You can't have her, you want to but she won't let you

Jul 07, 2006 21:19

~*~

22. Jack: A Maltese Falcon with a broken wing

Ironically, she looked more broken outside the hospital room than she did lying in that sterile bed. Hunched over her shot glass with her arm still in the sling, she looked like something out of a Raymond Chandler novel.

Which, I guess, she was. As I was packing up my office I had asked Peter about the “detective” comment her mother made, and he told me that Jon hired Samantha and her friends to investigate the affair. It turns out that they were pretty good at what they did, and had built up a reputation for professionalism and secrecy.

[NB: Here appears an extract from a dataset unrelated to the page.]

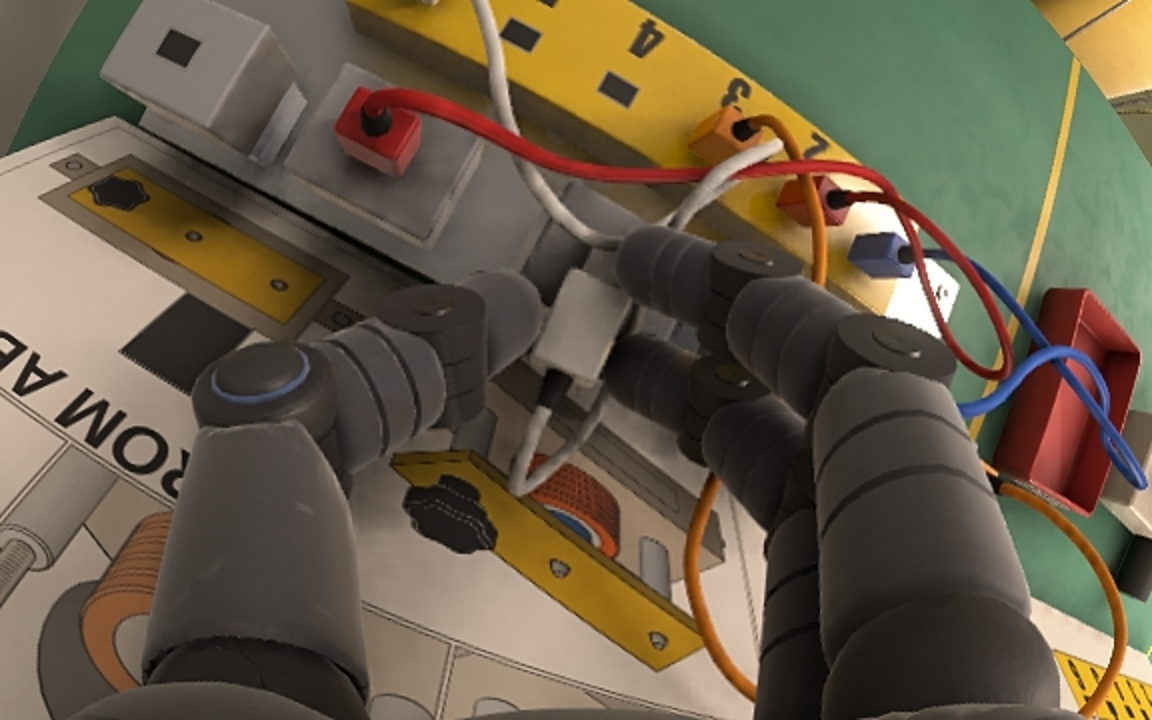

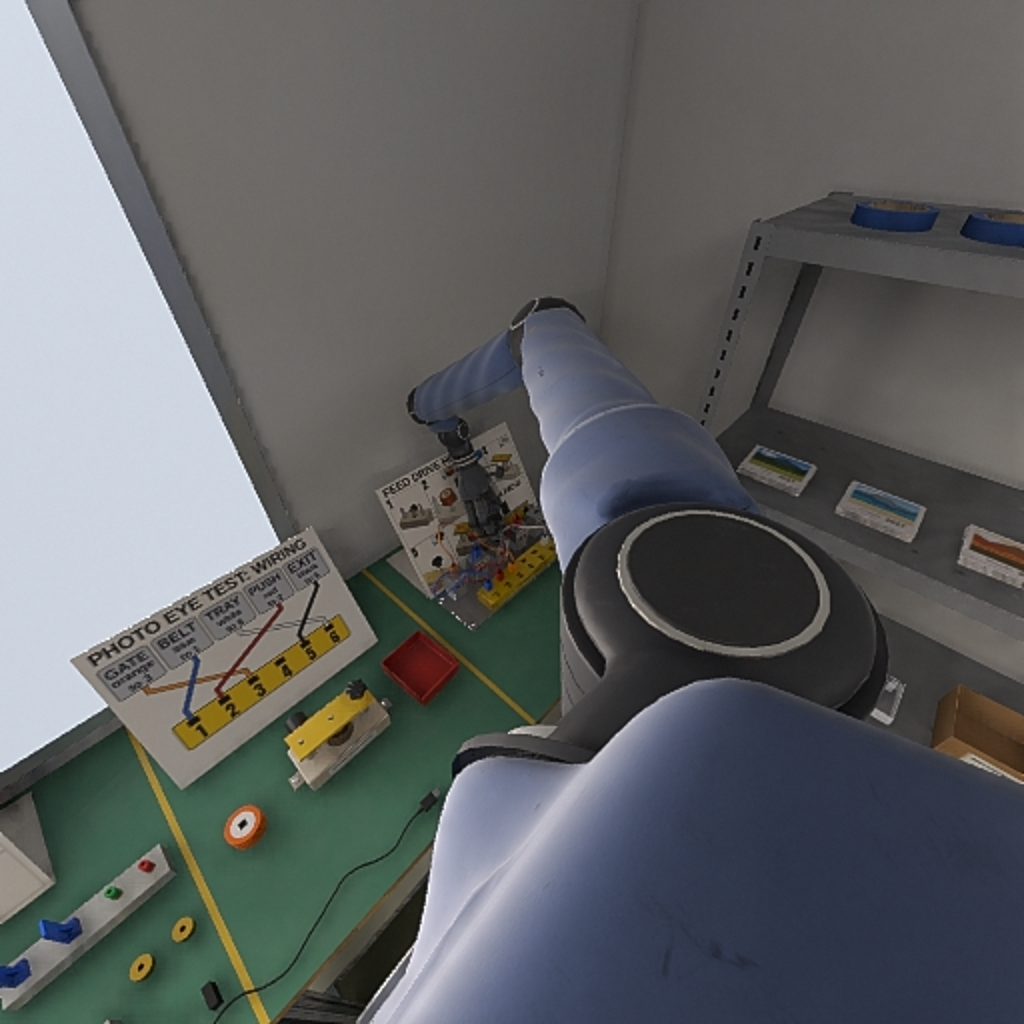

I watched her as I made my way to the bar, and briefly wondered whether Sam’s middle name was Spade. If it was, she had fully incorporated the Bogart persona into herself. She emanated cynicism and heartache and a sense of being done with everything and everybody.

She was… broken.

~*~

Pirates was frickin' amazing. It was definitely worth it. And when I say "worth it," I'm not just talking about the ten bucks for the ticket and twenty for the popcorn. I mean:

-Essentials for Pirate Costume (1 belt, gold earrings, scarf, and funky shirt): $20
-Gas to Springfield, MA and back: $30
-Movie ticket, popcorn, soda, sugar pretzel: $25
-Seeing the midnight premiere of Pirates 2 with friends dressed as a pirate: Priceless.

Too bad I don't actually have a Mastercard, because I think I just found the perfect new ad campaign for them.

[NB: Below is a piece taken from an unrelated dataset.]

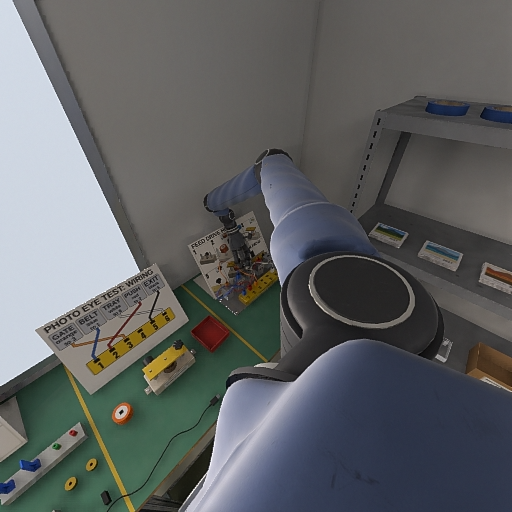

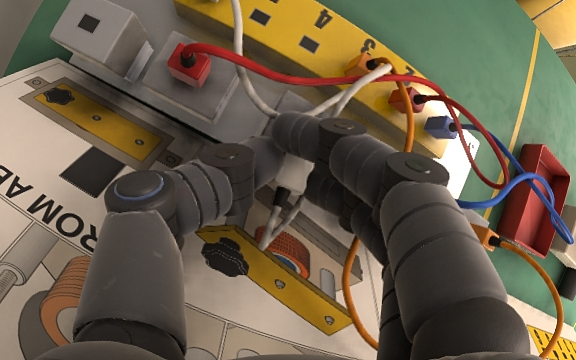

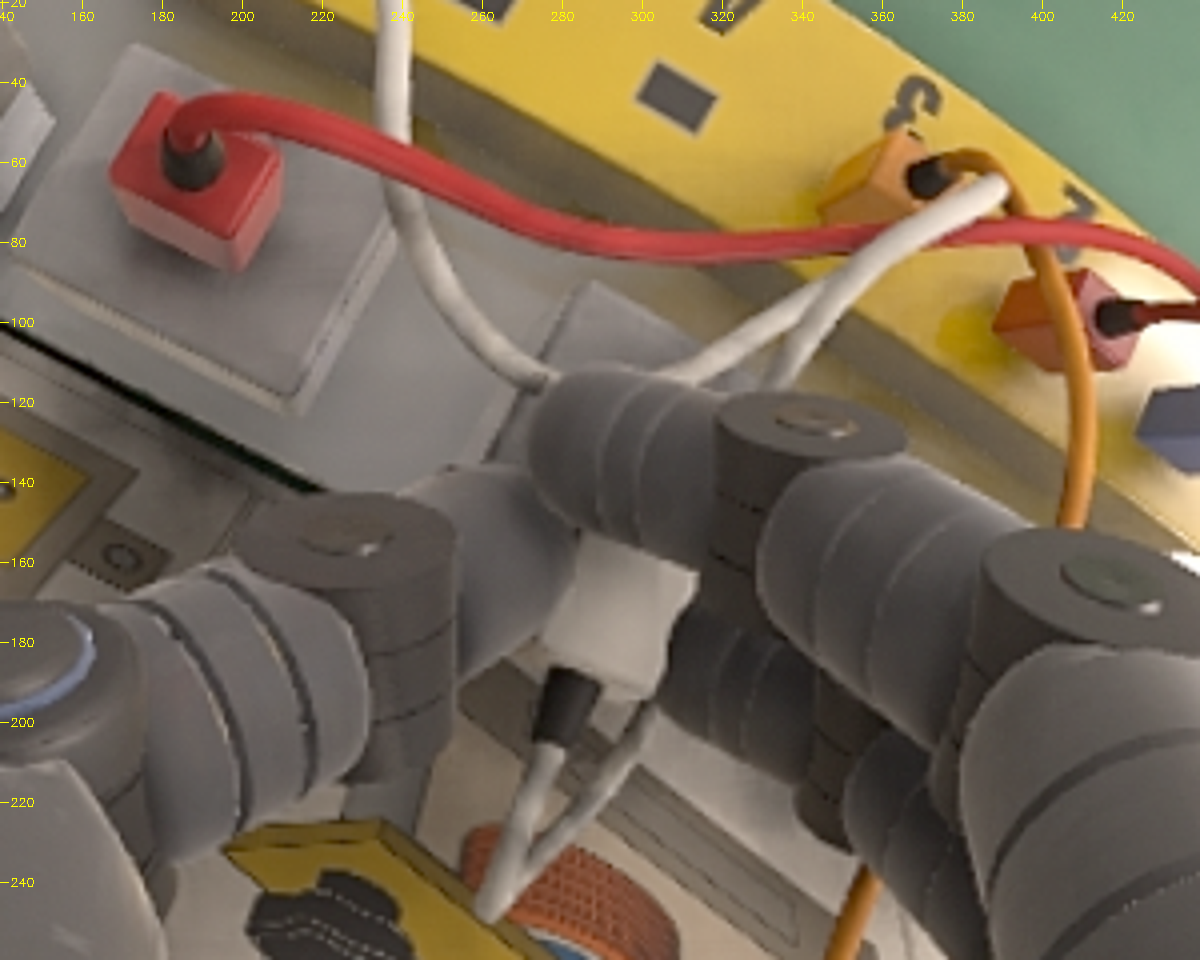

Heard back from higher-ups about the floor lead position I posted for. Apparently, I'm not good enough to be a floor lead. Now I'm pissed: I've been there four years, I've only called out of work twice, and once was for pink-eye (the other was for "hungover in New Hampshire three hours away," which in my book is legitimate). I've worked through sprained ankles, and sprained necks (or, will, after tomorrow). And not only am I not good enough to be offered a regular position, but now I'm not good enough to even interview for a regular position?

Ahem.

Suck it, bitches.

That felt... kinda good.

So I'm polishing up my resume and praying to unnamed deities. I gotta get out of there while the getting's good.

Maybe I can ask Davy Jones for a new career when Sarah's asking him to resurrect her car...

Ugh... I have to be at work at 7:45 tomorrow morning. That should be illegal. And so, I leave you with this:

"Because right now, this is a job. If I advance any higher, this would be my career. And if this were my career, I'd have to throw myself in front of a train." -- Jim, The Office (US)

ETA: Where the hell is my "bitchy" icon?!